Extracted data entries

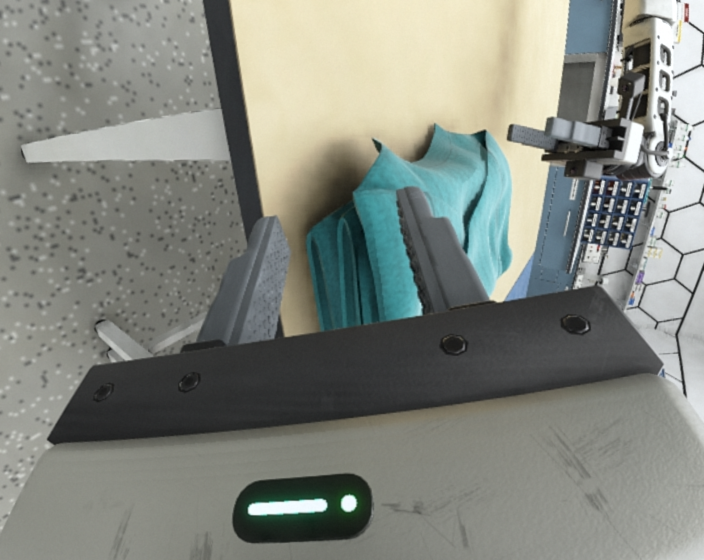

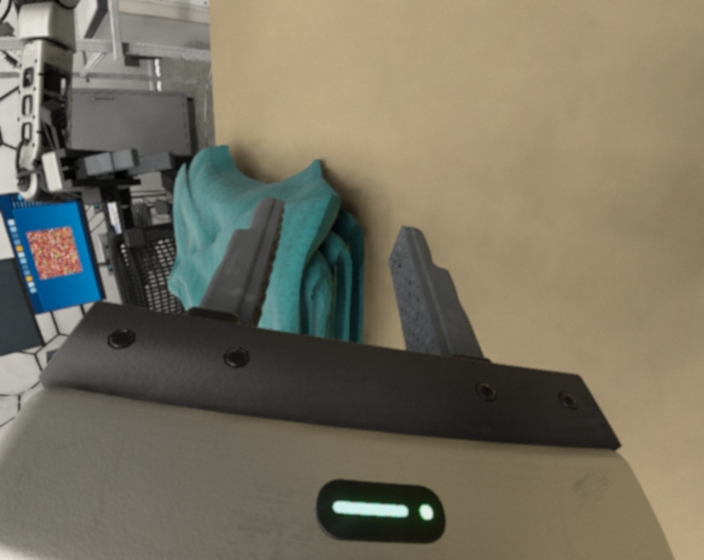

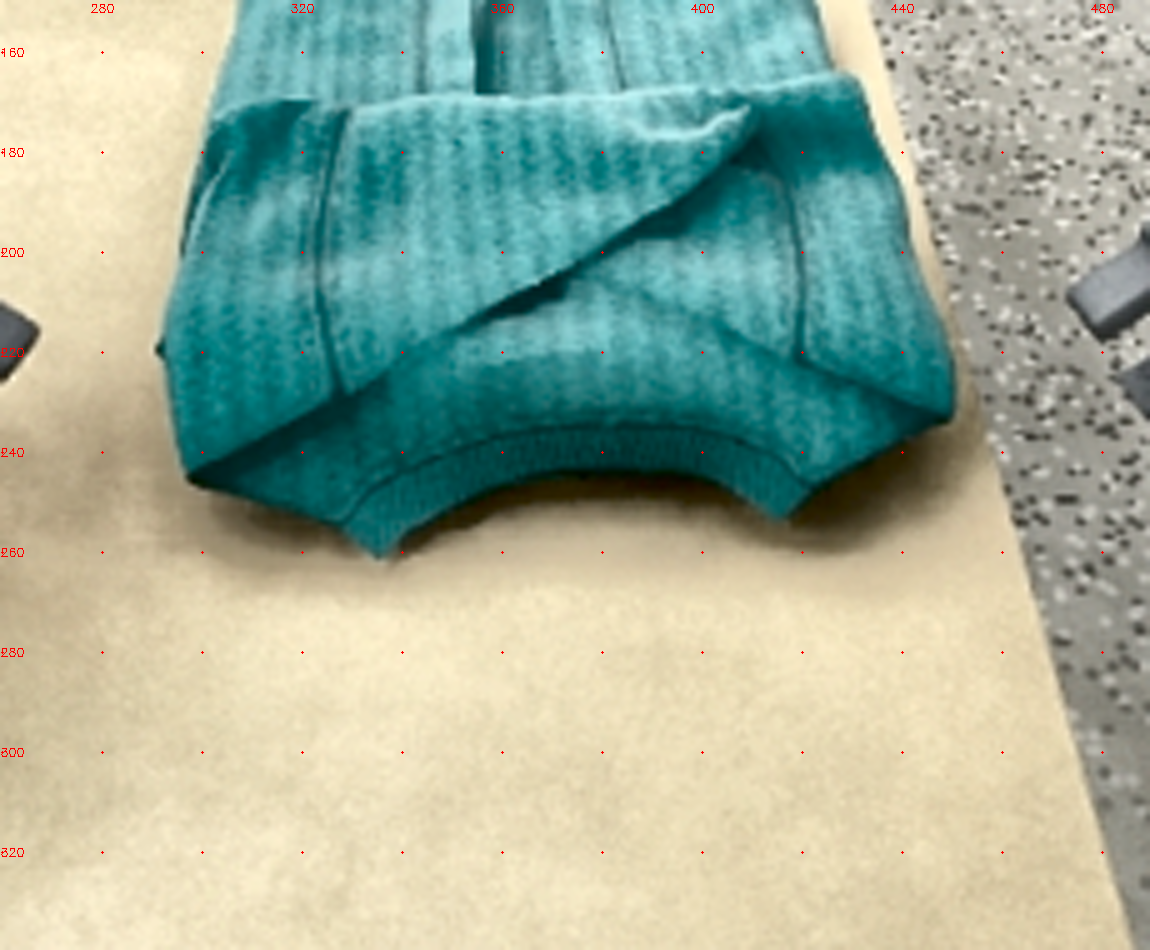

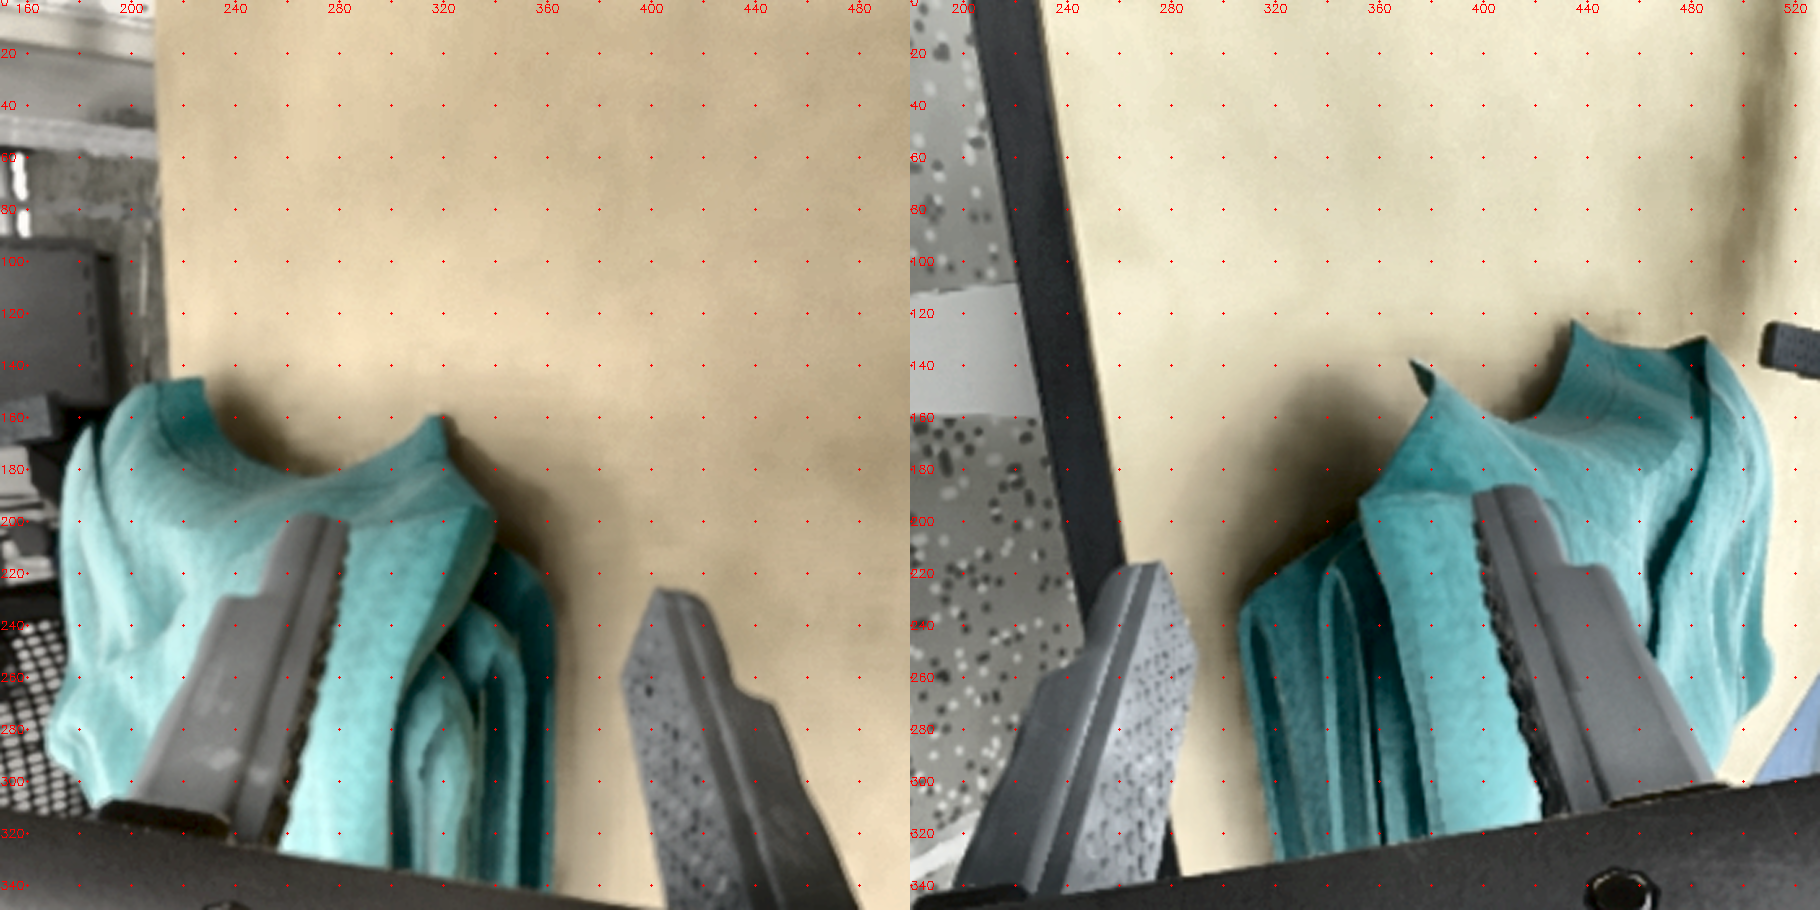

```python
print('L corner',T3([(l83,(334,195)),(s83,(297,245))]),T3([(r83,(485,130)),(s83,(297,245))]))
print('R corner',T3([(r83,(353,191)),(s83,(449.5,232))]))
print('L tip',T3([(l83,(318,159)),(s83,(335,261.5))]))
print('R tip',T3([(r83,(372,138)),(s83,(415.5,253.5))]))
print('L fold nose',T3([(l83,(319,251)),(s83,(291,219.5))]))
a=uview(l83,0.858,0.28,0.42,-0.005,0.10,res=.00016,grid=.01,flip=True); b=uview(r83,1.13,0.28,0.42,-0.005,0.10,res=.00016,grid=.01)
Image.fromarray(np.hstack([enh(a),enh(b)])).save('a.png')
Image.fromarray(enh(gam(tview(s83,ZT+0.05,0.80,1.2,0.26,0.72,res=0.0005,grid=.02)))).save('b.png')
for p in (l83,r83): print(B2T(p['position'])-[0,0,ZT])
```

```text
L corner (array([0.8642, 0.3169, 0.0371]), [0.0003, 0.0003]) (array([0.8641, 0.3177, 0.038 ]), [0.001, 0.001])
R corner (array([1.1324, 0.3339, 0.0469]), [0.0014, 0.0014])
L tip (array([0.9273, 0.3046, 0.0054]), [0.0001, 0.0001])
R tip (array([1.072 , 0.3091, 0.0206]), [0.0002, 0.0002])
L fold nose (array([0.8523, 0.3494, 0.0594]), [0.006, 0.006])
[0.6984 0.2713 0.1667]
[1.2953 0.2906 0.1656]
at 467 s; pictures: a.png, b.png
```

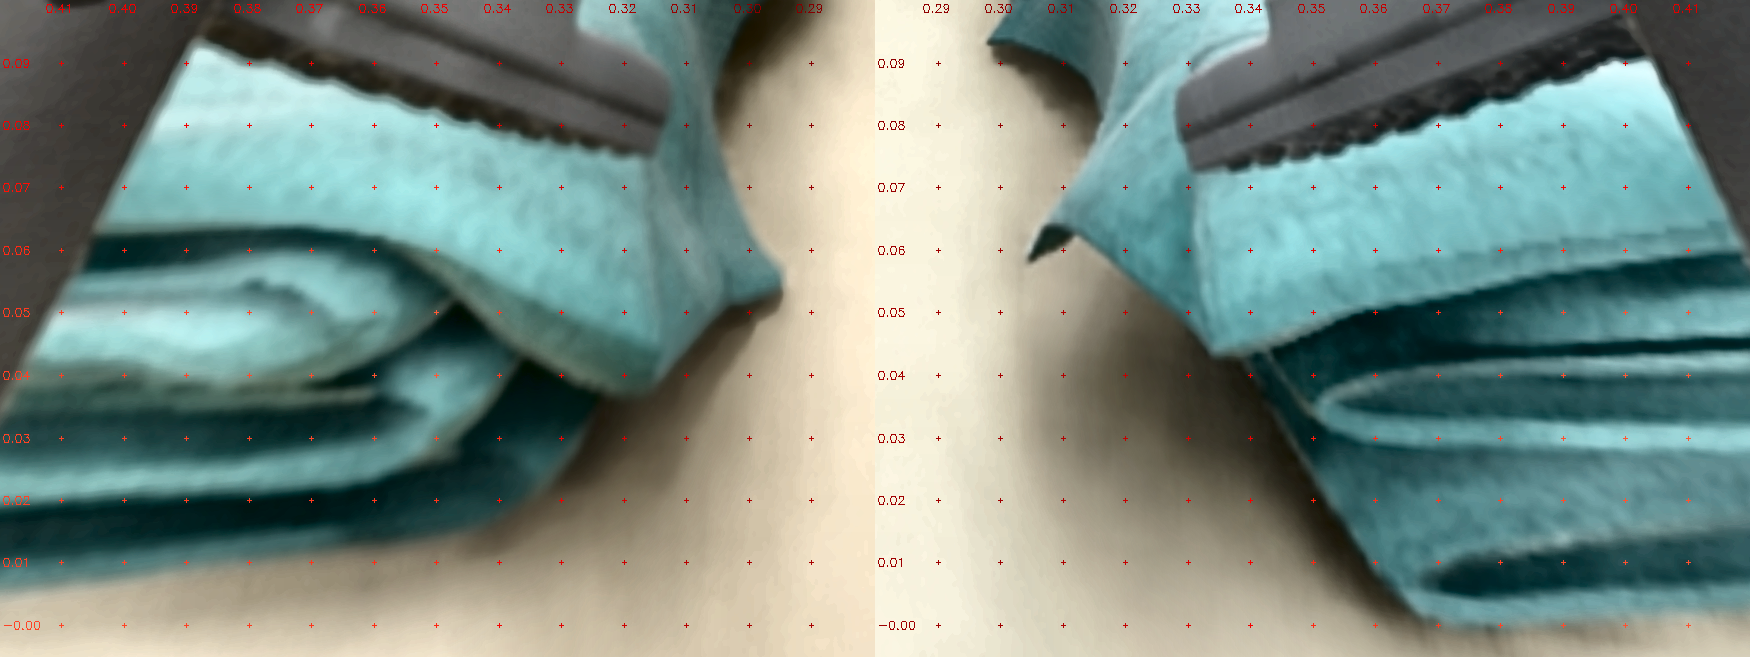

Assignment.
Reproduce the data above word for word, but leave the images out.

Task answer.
```python
print('L corner',T3([(l83,(334,195)),(s83,(297,245))]),T3([(r83,(485,130)),(s83,(297,245))]))
print('R corner',T3([(r83,(353,191)),(s83,(449.5,232))]))
print('L tip',T3([(l83,(318,159)),(s83,(335,261.5))]))
print('R tip',T3([(r83,(372,138)),(s83,(415.5,253.5))]))
print('L fold nose',T3([(l83,(319,251)),(s83,(291,219.5))]))
a=uview(l83,0.858,0.28,0.42,-0.005,0.10,res=.00016,grid=.01,flip=True); b=uview(r83,1.13,0.28,0.42,-0.005,0.10,res=.00016,grid=.01)
Image.fromarray(np.hstack([enh(a),enh(b)])).save('a.png')
Image.fromarray(enh(gam(tview(s83,ZT+0.05,0.80,1.2,0.26,0.72,res=0.0005,grid=.02)))).save('b.png')
for p in (l83,r83): print(B2T(p['position'])-[0,0,ZT])
```

```text
L corner (array([0.8642, 0.3169, 0.0371]), [0.0003, 0.0003]) (array([0.8641, 0.3177, 0.038 ]), [0.001, 0.001])
R corner (array([1.1324, 0.3339, 0.0469]), [0.0014, 0.0014])
L tip (array([0.9273, 0.3046, 0.0054]), [0.0001, 0.0001])
R tip (array([1.072 , 0.3091, 0.0206]), [0.0002, 0.0002])
L fold nose (array([0.8523, 0.3494, 0.0594]), [0.006, 0.006])
[0.6984 0.2713 0.1667]
[1.2953 0.2906 0.1656]
at 467 s; pictures: a.png, b.png
```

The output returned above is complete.